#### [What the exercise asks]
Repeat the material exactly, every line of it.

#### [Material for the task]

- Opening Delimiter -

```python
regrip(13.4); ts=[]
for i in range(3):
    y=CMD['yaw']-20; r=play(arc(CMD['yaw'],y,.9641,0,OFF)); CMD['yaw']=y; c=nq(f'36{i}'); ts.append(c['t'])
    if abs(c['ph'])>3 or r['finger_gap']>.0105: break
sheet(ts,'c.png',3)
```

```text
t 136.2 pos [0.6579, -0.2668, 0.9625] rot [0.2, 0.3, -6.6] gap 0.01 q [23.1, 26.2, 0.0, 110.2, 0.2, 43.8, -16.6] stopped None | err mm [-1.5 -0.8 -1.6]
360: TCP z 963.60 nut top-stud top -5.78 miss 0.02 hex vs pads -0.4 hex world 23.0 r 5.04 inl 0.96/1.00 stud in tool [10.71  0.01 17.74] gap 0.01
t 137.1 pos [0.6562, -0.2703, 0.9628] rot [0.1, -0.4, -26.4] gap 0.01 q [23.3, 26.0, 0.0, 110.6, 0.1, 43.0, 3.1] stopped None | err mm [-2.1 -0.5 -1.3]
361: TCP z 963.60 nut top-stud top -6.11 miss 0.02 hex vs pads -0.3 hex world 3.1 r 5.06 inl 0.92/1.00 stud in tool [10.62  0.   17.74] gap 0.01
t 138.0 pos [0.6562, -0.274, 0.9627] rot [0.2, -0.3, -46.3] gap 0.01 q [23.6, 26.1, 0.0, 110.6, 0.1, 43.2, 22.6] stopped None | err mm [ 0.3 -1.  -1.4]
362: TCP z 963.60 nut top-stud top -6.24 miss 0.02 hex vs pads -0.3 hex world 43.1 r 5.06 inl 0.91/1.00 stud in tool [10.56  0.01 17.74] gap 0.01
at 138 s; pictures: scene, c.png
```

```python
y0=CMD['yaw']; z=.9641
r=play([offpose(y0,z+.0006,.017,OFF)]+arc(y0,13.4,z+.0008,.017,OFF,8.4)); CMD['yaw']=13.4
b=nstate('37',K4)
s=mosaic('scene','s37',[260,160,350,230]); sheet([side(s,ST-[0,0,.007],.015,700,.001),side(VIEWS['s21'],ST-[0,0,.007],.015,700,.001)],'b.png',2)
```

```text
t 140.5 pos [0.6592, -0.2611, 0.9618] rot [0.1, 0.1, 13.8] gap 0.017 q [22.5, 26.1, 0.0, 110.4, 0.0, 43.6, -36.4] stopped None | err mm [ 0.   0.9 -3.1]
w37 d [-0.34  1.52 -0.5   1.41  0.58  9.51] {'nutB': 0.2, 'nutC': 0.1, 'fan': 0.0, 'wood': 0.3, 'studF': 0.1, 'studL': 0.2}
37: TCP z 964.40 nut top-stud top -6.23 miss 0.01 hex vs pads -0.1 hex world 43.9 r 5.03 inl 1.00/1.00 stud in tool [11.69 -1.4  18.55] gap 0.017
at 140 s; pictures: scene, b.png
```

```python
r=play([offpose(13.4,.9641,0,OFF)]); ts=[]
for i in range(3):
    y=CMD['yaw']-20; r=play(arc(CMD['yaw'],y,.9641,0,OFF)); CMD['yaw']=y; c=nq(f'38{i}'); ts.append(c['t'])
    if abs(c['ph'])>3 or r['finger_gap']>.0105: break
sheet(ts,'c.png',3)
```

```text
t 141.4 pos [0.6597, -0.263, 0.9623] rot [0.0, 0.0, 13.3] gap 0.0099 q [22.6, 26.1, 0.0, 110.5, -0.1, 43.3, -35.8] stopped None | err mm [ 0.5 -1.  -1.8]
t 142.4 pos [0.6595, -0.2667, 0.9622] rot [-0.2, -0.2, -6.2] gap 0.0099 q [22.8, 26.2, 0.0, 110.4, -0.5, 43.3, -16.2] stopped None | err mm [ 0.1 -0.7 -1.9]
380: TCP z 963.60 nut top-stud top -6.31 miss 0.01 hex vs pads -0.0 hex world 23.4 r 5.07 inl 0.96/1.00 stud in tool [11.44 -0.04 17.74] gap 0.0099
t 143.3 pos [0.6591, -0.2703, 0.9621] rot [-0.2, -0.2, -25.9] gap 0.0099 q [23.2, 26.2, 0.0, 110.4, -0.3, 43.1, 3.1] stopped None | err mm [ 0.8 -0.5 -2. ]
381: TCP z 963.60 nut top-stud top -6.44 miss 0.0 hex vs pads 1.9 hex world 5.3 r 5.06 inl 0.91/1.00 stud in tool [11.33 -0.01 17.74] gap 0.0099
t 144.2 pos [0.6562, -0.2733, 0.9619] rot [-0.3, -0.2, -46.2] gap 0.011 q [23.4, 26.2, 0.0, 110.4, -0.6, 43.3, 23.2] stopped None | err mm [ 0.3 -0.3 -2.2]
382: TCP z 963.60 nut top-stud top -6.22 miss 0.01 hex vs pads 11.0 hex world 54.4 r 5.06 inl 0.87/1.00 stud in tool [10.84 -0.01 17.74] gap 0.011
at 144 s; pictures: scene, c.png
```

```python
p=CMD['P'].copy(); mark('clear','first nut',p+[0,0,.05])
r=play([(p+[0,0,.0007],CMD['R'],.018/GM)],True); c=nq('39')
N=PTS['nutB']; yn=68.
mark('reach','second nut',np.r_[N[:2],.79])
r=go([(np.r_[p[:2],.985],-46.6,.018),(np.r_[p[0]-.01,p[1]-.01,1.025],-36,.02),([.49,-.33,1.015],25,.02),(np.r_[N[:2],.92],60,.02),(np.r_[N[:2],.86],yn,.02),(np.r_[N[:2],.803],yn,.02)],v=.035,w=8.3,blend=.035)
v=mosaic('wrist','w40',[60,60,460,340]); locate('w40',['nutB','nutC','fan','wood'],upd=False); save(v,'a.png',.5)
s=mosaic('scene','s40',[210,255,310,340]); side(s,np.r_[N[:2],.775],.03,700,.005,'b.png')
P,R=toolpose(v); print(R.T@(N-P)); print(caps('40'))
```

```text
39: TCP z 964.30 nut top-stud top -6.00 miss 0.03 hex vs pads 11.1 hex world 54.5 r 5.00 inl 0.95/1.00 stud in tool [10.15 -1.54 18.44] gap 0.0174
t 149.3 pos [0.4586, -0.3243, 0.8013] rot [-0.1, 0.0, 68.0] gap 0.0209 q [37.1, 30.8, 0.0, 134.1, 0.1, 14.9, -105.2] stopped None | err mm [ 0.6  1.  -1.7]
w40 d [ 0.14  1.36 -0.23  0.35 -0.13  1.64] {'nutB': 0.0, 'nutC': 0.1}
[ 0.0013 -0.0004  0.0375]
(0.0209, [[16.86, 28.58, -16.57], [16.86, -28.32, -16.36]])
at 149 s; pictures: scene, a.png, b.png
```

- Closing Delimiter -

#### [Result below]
```python
regrip(13.4); ts=[]
for i in range(3):
    y=CMD['yaw']-20; r=play(arc(CMD['yaw'],y,.9641,0,OFF)); CMD['yaw']=y; c=nq(f'36{i}'); ts.append(c['t'])
    if abs(c['ph'])>3 or r['finger_gap']>.0105: break
sheet(ts,'c.png',3)
```

```text
t 136.2 pos [0.6579, -0.2668, 0.9625] rot [0.2, 0.3, -6.6] gap 0.01 q [23.1, 26.2, 0.0, 110.2, 0.2, 43.8, -16.6] stopped None | err mm [-1.5 -0.8 -1.6]
360: TCP z 963.60 nut top-stud top -5.78 miss 0.02 hex vs pads -0.4 hex world 23.0 r 5.04 inl 0.96/1.00 stud in tool [10.71  0.01 17.74] gap 0.01
t 137.1 pos [0.6562, -0.2703, 0.9628] rot [0.1, -0.4, -26.4] gap 0.01 q [23.3, 26.0, 0.0, 110.6, 0.1, 43.0, 3.1] stopped None | err mm [-2.1 -0.5 -1.3]
361: TCP z 963.60 nut top-stud top -6.11 miss 0.02 hex vs pads -0.3 hex world 3.1 r 5.06 inl 0.92/1.00 stud in tool [10.62  0.   17.74] gap 0.01
t 138.0 pos [0.6562, -0.274, 0.9627] rot [0.2, -0.3, -46.3] gap 0.01 q [23.6, 26.1, 0.0, 110.6, 0.1, 43.2, 22.6] stopped None | err mm [ 0.3 -1.  -1.4]
362: TCP z 963.60 nut top-stud top -6.24 miss 0.02 hex vs pads -0.3 hex world 43.1 r 5.06 inl 0.91/1.00 stud in tool [10.56  0.01 17.74] gap 0.01
at 138 s; pictures: scene, c.png
```

```python
y0=CMD['yaw']; z=.9641
r=play([offpose(y0,z+.0006,.017,OFF)]+arc(y0,13.4,z+.0008,.017,OFF,8.4)); CMD['yaw']=13.4
b=nstate('37',K4)
s=mosaic('scene','s37',[260,160,350,230]); sheet([side(s,ST-[0,0,.007],.015,700,.001),side(VIEWS['s21'],ST-[0,0,.007],.015,700,.001)],'b.png',2)
```

```text
t 140.5 pos [0.6592, -0.2611, 0.9618] rot [0.1, 0.1, 13.8] gap 0.017 q [22.5, 26.1, 0.0, 110.4, 0.0, 43.6, -36.4] stopped None | err mm [ 0.   0.9 -3.1]
w37 d [-0.34  1.52 -0.5   1.41  0.58  9.51] {'nutB': 0.2, 'nutC': 0.1, 'fan': 0.0, 'wood': 0.3, 'studF': 0.1, 'studL': 0.2}
37: TCP z 964.40 nut top-stud top -6.23 miss 0.01 hex vs pads -0.1 hex world 43.9 r 5.03 inl 1.00/1.00 stud in tool [11.69 -1.4  18.55] gap 0.017
at 140 s; pictures: scene, b.png
```

```python
r=play([offpose(13.4,.9641,0,OFF)]); ts=[]
for i in range(3):
    y=CMD['yaw']-20; r=play(arc(CMD['yaw'],y,.9641,0,OFF)); CMD['yaw']=y; c=nq(f'38{i}'); ts.append(c['t'])
    if abs(c['ph'])>3 or r['finger_gap']>.0105: break
sheet(ts,'c.png',3)
```

```text
t 141.4 pos [0.6597, -0.263, 0.9623] rot [0.0, 0.0, 13.3] gap 0.0099 q [22.6, 26.1, 0.0, 110.5, -0.1, 43.3, -35.8] stopped None | err mm [ 0.5 -1.  -1.8]
t 142.4 pos [0.6595, -0.2667, 0.9622] rot [-0.2, -0.2, -6.2] gap 0.0099 q [22.8, 26.2, 0.0, 110.4, -0.5, 43.3, -16.2] stopped None | err mm [ 0.1 -0.7 -1.9]
380: TCP z 963.60 nut top-stud top -6.31 miss 0.01 hex vs pads -0.0 hex world 23.4 r 5.07 inl 0.96/1.00 stud in tool [11.44 -0.04 17.74] gap 0.0099
t 143.3 pos [0.6591, -0.2703, 0.9621] rot [-0.2, -0.2, -25.9] gap 0.0099 q [23.2, 26.2, 0.0, 110.4, -0.3, 43.1, 3.1] stopped None | err mm [ 0.8 -0.5 -2. ]
381: TCP z 963.60 nut top-stud top -6.44 miss 0.0 hex vs pads 1.9 hex world 5.3 r 5.06 inl 0.91/1.00 stud in tool [11.33 -0.01 17.74] gap 0.0099
t 144.2 pos [0.6562, -0.2733, 0.9619] rot [-0.3, -0.2, -46.2] gap 0.011 q [23.4, 26.2, 0.0, 110.4, -0.6, 43.3, 23.2] stopped None | err mm [ 0.3 -0.3 -2.2]
382: TCP z 963.60 nut top-stud top -6.22 miss 0.01 hex vs pads 11.0 hex world 54.4 r 5.06 inl 0.87/1.00 stud in tool [10.84 -0.01 17.74] gap 0.011
at 144 s; pictures: scene, c.png
```

```python
p=CMD['P'].copy(); mark('clear','first nut',p+[0,0,.05])
r=play([(p+[0,0,.0007],CMD['R'],.018/GM)],True); c=nq('39')
N=PTS['nutB']; yn=68.
mark('reach','second nut',np.r_[N[:2],.79])
r=go([(np.r_[p[:2],.985],-46.6,.018),(np.r_[p[0]-.01,p[1]-.01,1.025],-36,.02),([.49,-.33,1.015],25,.02),(np.r_[N[:2],.92],60,.02),(np.r_[N[:2],.86],yn,.02),(np.r_[N[:2],.803],yn,.02)],v=.035,w=8.3,blend=.035)
v=mosaic('wrist','w40',[60,60,460,340]); locate('w40',['nutB','nutC','fan','wood'],upd=False); save(v,'a.png',.5)
s=mosaic('scene','s40',[210,255,310,340]); side(s,np.r_[N[:2],.775],.03,700,.005,'b.png')
P,R=toolpose(v); print(R.T@(N-P)); print(caps('40'))
```

```text
39: TCP z 964.30 nut top-stud top -6.00 miss 0.03 hex vs pads 11.1 hex world 54.5 r 5.00 inl 0.95/1.00 stud in tool [10.15 -1.54 18.44] gap 0.0174
t 149.3 pos [0.4586, -0.3243, 0.8013] rot [-0.1, 0.0, 68.0] gap 0.0209 q [37.1, 30.8, 0.0, 134.1, 0.1, 14.9, -105.2] stopped None | err mm [ 0.6  1.  -1.7]
w40 d [ 0.14  1.36 -0.23  0.35 -0.13  1.64] {'nutB': 0.0, 'nutC': 0.1}
[ 0.0013 -0.0004  0.0375]
(0.0209, [[16.86, 28.58, -16.57], [16.86, -28.32, -16.36]])
at 149 s; pictures: scene, a.png, b.png
```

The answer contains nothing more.